Some things I won’t miss about the trip:
-Horribly aggressive touts
-Being yelled at in Thai loudly either by the above or by massage parlour ladies or various others
-Always being sweaty because I’m not built for +38
-Chinese tour groups (less because of their ubiquity and more because they appear to be filled with people who always talk with volume set at 10, screaming across places that should be dedicated to quiet contemplation)
-The rudeness of the large groups of Russian tourists
-The truly ridiculous number of thai people that clearly suffer from having broken legs badly set as children, it’s really distressing
-Firm guest house beds, things were definitely better overall than last big trip’s mostly hostel experience but still.

Still lost in these thoughts the next morning I ran into yet another thing that confused me. For the umpteenth time this trip there were mothers with small children hanging out in the restaurant. I don’t really get bringing small children in general on a trip like that… I mean from here to mexico or whatever when you’re just chilling on a beach most of the time and want to get away why not, but a trip that takes multiple long flights from almost anywhere and is generally about moving around exploring? I mean to each their own but this pair of moms stuck out because of their particularly young kids, both at most 9 months old I would guess. I mean if nothing else if I was travelling with children that young I’d probably want to do so on a budget where I wasn’t having to stay at my guesthouse. I mean it’s fine for a few nights but not really for dealing with an infant.
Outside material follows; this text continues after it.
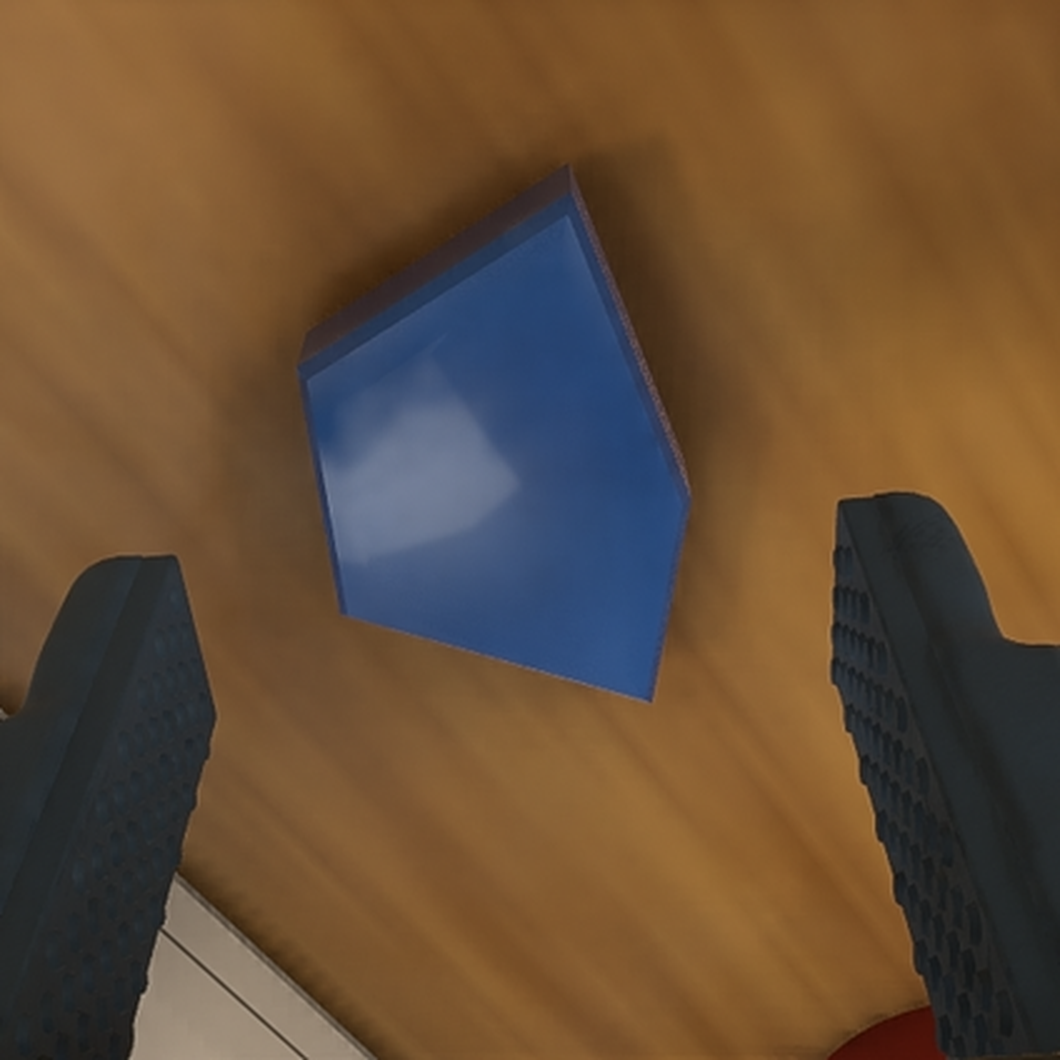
As I was puzzling that out I got some breakfast theatre in the form of a British couple who appeared to be the model for the Queen of the Harpies couple from the couples retreat episode of the Simpsons. They got into a barely restrained screaming match at one point over something to do with their backyard and a neighbour and after she eventually him a “Useless festering pile of boring shit” the man took off for about half an hour while she sat there eating pancakes. They got back into it when he returned but it was time for me to begin my journey to the airport via the airport train this time (mostly because it worked out to be a bit cheaper as a solo traveller and I didn’t want to take out more money since it would have been a $6-8 transaction fee to take out the extra $20 for a cab.)

With that it was farewell to Thailand. I don’t think there’s any question in my mind that I’ll be back before too much time passes.